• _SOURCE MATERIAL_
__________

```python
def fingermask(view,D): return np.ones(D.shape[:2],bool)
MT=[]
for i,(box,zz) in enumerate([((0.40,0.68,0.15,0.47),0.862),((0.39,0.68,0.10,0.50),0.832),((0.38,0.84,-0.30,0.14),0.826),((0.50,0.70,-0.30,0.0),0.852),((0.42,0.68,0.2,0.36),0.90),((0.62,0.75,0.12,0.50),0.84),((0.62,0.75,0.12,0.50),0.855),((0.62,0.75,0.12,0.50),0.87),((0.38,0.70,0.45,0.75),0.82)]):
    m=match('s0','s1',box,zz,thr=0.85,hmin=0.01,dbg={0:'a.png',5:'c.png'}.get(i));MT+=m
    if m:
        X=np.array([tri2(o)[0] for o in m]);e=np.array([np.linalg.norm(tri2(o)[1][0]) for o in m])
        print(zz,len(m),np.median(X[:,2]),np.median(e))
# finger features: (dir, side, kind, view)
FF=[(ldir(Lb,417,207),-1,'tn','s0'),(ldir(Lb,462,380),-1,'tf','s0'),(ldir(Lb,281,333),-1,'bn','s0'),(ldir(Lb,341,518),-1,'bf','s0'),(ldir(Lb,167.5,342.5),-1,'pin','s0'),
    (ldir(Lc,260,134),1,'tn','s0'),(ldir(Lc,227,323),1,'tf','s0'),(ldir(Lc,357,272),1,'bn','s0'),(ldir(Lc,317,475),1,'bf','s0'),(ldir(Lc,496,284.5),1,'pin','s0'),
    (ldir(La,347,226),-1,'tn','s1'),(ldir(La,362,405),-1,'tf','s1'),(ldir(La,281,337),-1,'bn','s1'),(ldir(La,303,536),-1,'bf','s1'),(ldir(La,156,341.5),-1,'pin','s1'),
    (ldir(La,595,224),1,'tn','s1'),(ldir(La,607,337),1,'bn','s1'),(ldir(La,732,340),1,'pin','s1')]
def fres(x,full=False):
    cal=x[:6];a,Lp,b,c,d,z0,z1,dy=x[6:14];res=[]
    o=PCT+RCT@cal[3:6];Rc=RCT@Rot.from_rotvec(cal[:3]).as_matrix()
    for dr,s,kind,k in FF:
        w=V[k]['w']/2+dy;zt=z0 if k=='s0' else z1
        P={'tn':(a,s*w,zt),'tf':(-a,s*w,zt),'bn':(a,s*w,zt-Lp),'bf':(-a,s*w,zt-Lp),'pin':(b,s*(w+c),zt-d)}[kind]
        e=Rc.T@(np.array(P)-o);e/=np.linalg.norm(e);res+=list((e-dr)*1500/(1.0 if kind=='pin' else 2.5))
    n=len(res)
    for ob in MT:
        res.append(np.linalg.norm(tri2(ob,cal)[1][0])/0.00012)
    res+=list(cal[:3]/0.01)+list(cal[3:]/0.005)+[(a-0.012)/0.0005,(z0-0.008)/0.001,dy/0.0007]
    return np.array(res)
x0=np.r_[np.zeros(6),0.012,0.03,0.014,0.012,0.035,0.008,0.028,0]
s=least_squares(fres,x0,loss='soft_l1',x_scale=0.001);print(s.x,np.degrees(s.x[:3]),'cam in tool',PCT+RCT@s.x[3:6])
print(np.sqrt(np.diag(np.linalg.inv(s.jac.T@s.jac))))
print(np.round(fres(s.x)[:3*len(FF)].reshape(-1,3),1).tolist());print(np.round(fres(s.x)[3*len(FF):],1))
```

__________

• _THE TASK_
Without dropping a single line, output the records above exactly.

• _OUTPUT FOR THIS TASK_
```python
def fingermask(view,D): return np.ones(D.shape[:2],bool)
MT=[]
for i,(box,zz) in enumerate([((0.40,0.68,0.15,0.47),0.862),((0.39,0.68,0.10,0.50),0.832),((0.38,0.84,-0.30,0.14),0.826),((0.50,0.70,-0.30,0.0),0.852),((0.42,0.68,0.2,0.36),0.90),((0.62,0.75,0.12,0.50),0.84),((0.62,0.75,0.12,0.50),0.855),((0.62,0.75,0.12,0.50),0.87),((0.38,0.70,0.45,0.75),0.82)]):
    m=match('s0','s1',box,zz,thr=0.85,hmin=0.01,dbg={0:'a.png',5:'c.png'}.get(i));MT+=m
    if m:
        X=np.array([tri2(o)[0] for o in m]);e=np.array([np.linalg.norm(tri2(o)[1][0]) for o in m])
        print(zz,len(m),np.median(X[:,2]),np.median(e))
# finger features: (dir, side, kind, view)
FF=[(ldir(Lb,417,207),-1,'tn','s0'),(ldir(Lb,462,380),-1,'tf','s0'),(ldir(Lb,281,333),-1,'bn','s0'),(ldir(Lb,341,518),-1,'bf','s0'),(ldir(Lb,167.5,342.5),-1,'pin','s0'),
    (ldir(Lc,260,134),1,'tn','s0'),(ldir(Lc,227,323),1,'tf','s0'),(ldir(Lc,357,272),1,'bn','s0'),(ldir(Lc,317,475),1,'bf','s0'),(ldir(Lc,496,284.5),1,'pin','s0'),
    (ldir(La,347,226),-1,'tn','s1'),(ldir(La,362,405),-1,'tf','s1'),(ldir(La,281,337),-1,'bn','s1'),(ldir(La,303,536),-1,'bf','s1'),(ldir(La,156,341.5),-1,'pin','s1'),
    (ldir(La,595,224),1,'tn','s1'),(ldir(La,607,337),1,'bn','s1'),(ldir(La,732,340),1,'pin','s1')]
def fres(x,full=False):
    cal=x[:6];a,Lp,b,c,d,z0,z1,dy=x[6:14];res=[]
    o=PCT+RCT@cal[3:6];Rc=RCT@Rot.from_rotvec(cal[:3]).as_matrix()
    for dr,s,kind,k in FF:
        w=V[k]['w']/2+dy;zt=z0 if k=='s0' else z1
        P={'tn':(a,s*w,zt),'tf':(-a,s*w,zt),'bn':(a,s*w,zt-Lp),'bf':(-a,s*w,zt-Lp),'pin':(b,s*(w+c),zt-d)}[kind]
        e=Rc.T@(np.array(P)-o);e/=np.linalg.norm(e);res+=list((e-dr)*1500/(1.0 if kind=='pin' else 2.5))
    n=len(res)
    for ob in MT:
        res.append(np.linalg.norm(tri2(ob,cal)[1][0])/0.00012)
    res+=list(cal[:3]/0.01)+list(cal[3:]/0.005)+[(a-0.012)/0.0005,(z0-0.008)/0.001,dy/0.0007]
    return np.array(res)
x0=np.r_[np.zeros(6),0.012,0.03,0.014,0.012,0.035,0.008,0.028,0]
s=least_squares(fres,x0,loss='soft_l1',x_scale=0.001);print(s.x,np.degrees(s.x[:3]),'cam in tool',PCT+RCT@s.x[3:6])
print(np.sqrt(np.diag(np.linalg.inv(s.jac.T@s.jac))))
print(np.round(fres(s.x)[:3*len(FF)].reshape(-1,3),1).tolist());print(np.round(fres(s.x)[3*len(FF):],1))
```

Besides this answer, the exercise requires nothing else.